Dr Alasdair MacKenzie menambahkan: "Kami tahu bahwa switch ini terlalu aktif relatif jarang terjadi di Eropa, namun sangat umum di populasi Afrika.
"Tapi kami semua sekali Afrika, jadi sesuatu pasti menurun dalam nenek moyang kita yang meninggalkan Afrika dan bermigrasi melalui Asia Tengah menuju Eropa dan utara.
"Salah satu yang menyebabkan kami tertarik untuk mengeksplorasi adalah bahwa kemungkinan di Asia Tengah, migran awal datang dengan membawa tanaman ganja, karena yang kita tahu adalah endemik di daerah itu pada waktu itu.
"Ada kemungkinan bahwa efek samping dari mengkonsumsi ganja adalah kompleks sekali sehingga orang-orang dengan mutasi gen tidak begitu efektif dalam memproduksi dan membesarkan anak-anak.
"Oleh karena itu, selama beberapa generasi jumlah orang dengan mutasi genetik tersebut jumlahnya menurun.
"Penelitian ini berada pada tahap yang sangat awal, dan ada kemungkinan akan lebih banyak penemuan menarik - tidak hanya pada bagaimana perbedaan yang muncul, tetapi juga tentang peran saklar genetik ini dalam kesehatan dan penyakit".
Co-peneliti Dr Scott Davidson mengatakan: "Analisis lebih lanjut dari mutasi ini akan membantu kita untuk memahami banyak efek samping yang berhubungan dengan penggunaan ganja seperti kecanduan dan psikosis."
Profesor Ruth Ross, kepala Pusat Kosterlitz, seorang ahli yang diakui secara internasional dalam farmakologi ganja, mengatakan: "Sebelumnya dalam penelitian obat, upaya untuk mendeteksi penyebab reaksi obat yang merugikan telah difokuskan pada gen.

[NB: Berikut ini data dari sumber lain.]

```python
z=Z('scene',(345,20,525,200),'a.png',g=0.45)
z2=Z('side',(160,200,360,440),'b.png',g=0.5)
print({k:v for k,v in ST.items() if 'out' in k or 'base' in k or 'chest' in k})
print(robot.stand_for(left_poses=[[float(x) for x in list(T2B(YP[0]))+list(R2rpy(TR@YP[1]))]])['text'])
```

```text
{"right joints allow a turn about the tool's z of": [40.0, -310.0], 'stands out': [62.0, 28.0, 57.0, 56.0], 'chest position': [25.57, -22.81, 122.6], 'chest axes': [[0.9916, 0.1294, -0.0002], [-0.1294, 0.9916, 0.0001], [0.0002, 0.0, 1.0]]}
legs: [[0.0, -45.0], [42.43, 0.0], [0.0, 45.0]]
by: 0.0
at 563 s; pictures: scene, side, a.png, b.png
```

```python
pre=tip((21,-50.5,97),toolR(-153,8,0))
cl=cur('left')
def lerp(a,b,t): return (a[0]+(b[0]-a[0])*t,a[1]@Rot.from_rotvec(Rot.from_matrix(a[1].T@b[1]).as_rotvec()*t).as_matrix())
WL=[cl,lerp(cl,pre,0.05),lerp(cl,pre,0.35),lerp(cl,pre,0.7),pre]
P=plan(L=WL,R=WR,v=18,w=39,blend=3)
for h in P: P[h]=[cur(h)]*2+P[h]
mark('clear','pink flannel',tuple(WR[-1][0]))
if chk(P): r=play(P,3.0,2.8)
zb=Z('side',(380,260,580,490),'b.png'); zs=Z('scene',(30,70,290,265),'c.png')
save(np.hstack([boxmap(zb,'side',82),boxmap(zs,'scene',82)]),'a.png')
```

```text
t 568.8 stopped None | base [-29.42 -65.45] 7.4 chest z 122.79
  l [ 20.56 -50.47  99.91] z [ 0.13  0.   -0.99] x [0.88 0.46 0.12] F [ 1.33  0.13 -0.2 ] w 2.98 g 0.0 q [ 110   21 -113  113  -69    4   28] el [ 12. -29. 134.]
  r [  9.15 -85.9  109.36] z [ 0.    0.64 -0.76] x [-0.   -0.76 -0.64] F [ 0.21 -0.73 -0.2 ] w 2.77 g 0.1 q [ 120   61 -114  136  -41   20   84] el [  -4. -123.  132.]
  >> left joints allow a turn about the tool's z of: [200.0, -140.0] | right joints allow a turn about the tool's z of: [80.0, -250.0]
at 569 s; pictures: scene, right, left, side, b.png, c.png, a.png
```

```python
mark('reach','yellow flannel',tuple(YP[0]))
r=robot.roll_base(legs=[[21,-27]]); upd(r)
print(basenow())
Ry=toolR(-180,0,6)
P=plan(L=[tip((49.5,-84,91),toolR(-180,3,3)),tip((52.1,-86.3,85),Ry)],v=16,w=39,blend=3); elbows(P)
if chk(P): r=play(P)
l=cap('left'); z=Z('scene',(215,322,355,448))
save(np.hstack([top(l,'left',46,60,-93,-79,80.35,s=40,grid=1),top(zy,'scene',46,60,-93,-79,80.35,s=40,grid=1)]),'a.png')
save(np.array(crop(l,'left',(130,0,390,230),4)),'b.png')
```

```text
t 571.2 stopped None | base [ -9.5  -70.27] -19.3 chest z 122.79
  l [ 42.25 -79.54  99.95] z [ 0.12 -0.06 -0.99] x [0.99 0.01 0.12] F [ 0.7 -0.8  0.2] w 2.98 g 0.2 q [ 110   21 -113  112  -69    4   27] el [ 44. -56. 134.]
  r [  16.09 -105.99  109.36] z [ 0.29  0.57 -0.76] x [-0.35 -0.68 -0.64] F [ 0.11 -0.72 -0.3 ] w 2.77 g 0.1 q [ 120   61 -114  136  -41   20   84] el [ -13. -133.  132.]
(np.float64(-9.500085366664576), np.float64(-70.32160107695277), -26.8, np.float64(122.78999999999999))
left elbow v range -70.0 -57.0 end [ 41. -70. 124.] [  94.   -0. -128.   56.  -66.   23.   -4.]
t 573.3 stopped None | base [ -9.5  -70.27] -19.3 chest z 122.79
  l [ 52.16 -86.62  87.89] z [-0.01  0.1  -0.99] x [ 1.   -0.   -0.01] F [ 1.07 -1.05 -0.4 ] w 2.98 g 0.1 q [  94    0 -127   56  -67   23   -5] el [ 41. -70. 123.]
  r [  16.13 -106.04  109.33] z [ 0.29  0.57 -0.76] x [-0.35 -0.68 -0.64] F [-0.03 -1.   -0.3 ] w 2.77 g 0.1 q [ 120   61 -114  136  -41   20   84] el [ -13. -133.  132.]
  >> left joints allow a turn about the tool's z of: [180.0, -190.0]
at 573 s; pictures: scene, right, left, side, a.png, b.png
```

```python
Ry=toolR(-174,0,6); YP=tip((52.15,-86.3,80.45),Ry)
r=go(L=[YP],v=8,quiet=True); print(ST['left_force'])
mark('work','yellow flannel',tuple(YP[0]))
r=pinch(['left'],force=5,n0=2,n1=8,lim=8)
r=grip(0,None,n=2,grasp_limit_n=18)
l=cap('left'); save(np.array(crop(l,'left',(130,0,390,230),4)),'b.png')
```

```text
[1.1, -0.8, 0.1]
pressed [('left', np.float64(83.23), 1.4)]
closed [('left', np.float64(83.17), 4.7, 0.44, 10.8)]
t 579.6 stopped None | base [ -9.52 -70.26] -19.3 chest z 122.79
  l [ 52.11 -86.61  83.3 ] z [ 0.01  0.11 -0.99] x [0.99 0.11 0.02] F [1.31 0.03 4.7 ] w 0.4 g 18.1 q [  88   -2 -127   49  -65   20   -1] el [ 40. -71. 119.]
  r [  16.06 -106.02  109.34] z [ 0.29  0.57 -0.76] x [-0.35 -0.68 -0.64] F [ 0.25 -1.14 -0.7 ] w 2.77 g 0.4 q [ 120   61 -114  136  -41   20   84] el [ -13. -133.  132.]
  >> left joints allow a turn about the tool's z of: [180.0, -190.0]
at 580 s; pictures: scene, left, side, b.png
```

"Penelitian kami adalah salah satu yang pertama untuk mengeksplorasi kemungkinan bahwa perubahan gen dalam menyebabkan efek samping obat-obatan.
"Kami percaya pendekatan ini akan menjadi sangat penting dalam pembangunan masa depan yang lebih obat-obatan pribadi yang efektif, dengan efek samping yang lebih sedikit."
Satu pertanyaan yang menarik tim peneliti adalah mengapa perubahan genetik terlalu aktif berkembang di tempat pertama.
Penelitian ini didanai oleh Yayasan Nuffield dan Medical Research Council dan diterbitkan dalam Journal of Biological Chemistry.